On Mon, Jan 6, 2014 at 5:00 PM, Chris Angelico <ros...@gmail.com> wrote:
> On Tue, Jan 7, 2014 at 11:27 AM, Devin Jeanpierre
> <jeanpierr...@gmail.com> wrote:
>> For example, I imagine that it is kind of _silly_ to have a
>> __future__.disable_str_autoencoding on a per-module basis, because
>> some modules' functions will fail when they are given the wrong type,
>> and some won't -- but in the context of making migration easier, that
>> silliness is probably OK.
>
> At what point does the auto-encoding happen, though? If a function
> calls another function calls another function, at what point do you
> decide that this ought to have become a str?

Python has a defined place where it happens. For example the __add__
method of str objects can do it.

As you note below for dicts, the place where you change behavior can
change, though. e.g. maybe all str objects created in a module cannot
be coerced anywhere else, or maybe it's coercions that happen inside a
module that are disabled. The former is more efficient, but it has
effects that creep out transitively in the most difficult way
possible. The latter is essentially just an API change (rather than
type change), and so easy enough, but it's prohibitively expensive, in
a way that makes all code everywhere in Python slower. In the end, we
can still choose one of those, and in principle the __future__ feature
would work, even if it's not the best. (In fact, if you want, you
could even do both.)

> I suspect there'll be quite a few problems that can't be solved
> per-module. The division change is easy, because it just changes the
> way code gets compiled (there's still "integer division" and "float
> division", it's just that / gets compiled into the latter instead of
> the former). With print_function I can imagine there might be some
> interactions that are affected, but nothing too major. Deploying
> new-style classes exclusively could be minorly problematic, but it'd
> probably work (effectively, a future directive stipulates that
> everything in this module inherits from object - technically should
> work, but might cause code readability confusion). But there are much
> subtler issues. Compare this code in Python 2 and Python 3:
>
> def f1():
>     return {1:2, 11:22, 111:222}
>
> def f2(d):
>     return d.keys()
>
> def f3(k):
>     return k.pop()
>
> process_me = f2(f1())
> try:
>     while True:
>         current = f3(process_me)
>         # ....
> except IndexError:
>     pass
>
> Obviously this works in Python 2, and fails in Python 3 (because
> keys() returns a view). Now imagine these are four separate modules.
> Somewhere along the way, something needs to pass the view through
> list() to make it poppable. Or, putting it the other way, somewhere
> there needs to be an alert saying that this won't work in Py3. Whose
> responsibility is it?
>
> * Is it f1's responsibility to create a different sort of dict that
> has a keys() method that returns a view?
> * Is it f2's responsibility to notice that it's calling keys() on a
> dictionary, and that it should warn that this will change (or switch
> to compatibility mode, or raise error, or whatever)?
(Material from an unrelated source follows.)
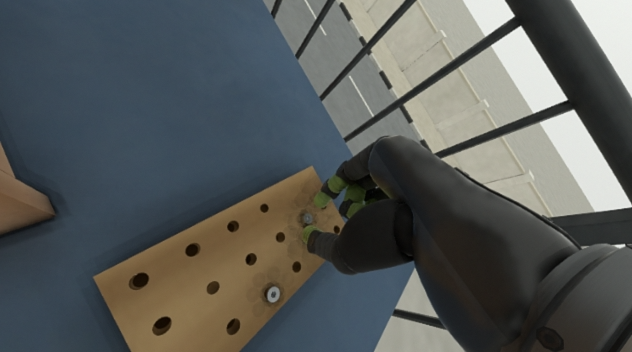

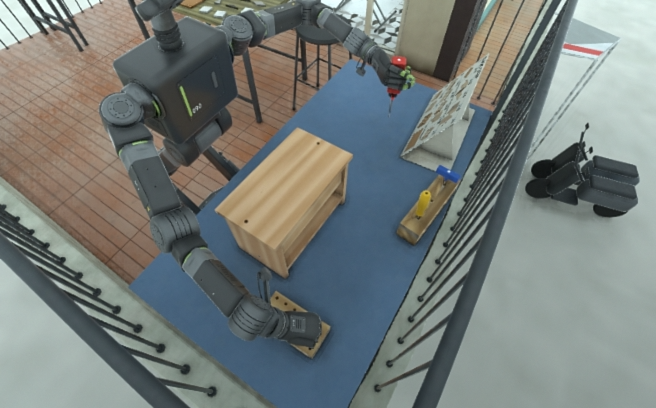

This is where the
> error actually is.
> * Is it f3's responsibility? This one I'm pretty sure is not so.
> * Is it the main routine's job to turn process_me into a list? I don't
> think so. There's nothing in that code that indicates that it's using
> either a dictionary or a list.
>
> I'd put the job either on f1 or on f2. A __future__ directive could
> change the interpretation of the { } literal syntax and have it return
> a dictionary with a keys view, but the fix would be better done in f2
> - where it's not obvious that it's using a dictionary at all.
>
> I'm not sure that a future directive can really solve this one. Maybe
> a command-line argument could, but that doesn't help with the gradual
> migration of individual modules.

What if we decide there is no single source of responsibility, and it
can't be limited exactly to a module, and make a __future__ feature
the best we can regardless? We can still exact some benefit from a
"sloppy" __future__ feature: we can still move code piecemeal.

If whatever __future__ feature there is, when enabled on the module
with f2 (or, in another case, f1), causes an error in f3, that's a
little misleading in that the error is in the wrong place, but it
doesn't fundamentally mean we can't move the codebase piecemeal. It
means that the change we make to the file for f2 (or f1) might require
some additional changes elsewhere or internally due to outside-facing
changes in semantics. It makes the required changes larger than in the
case of division, like you say, but it's still potentially smaller and
simpler than in the case of an atomic migration to Python 3.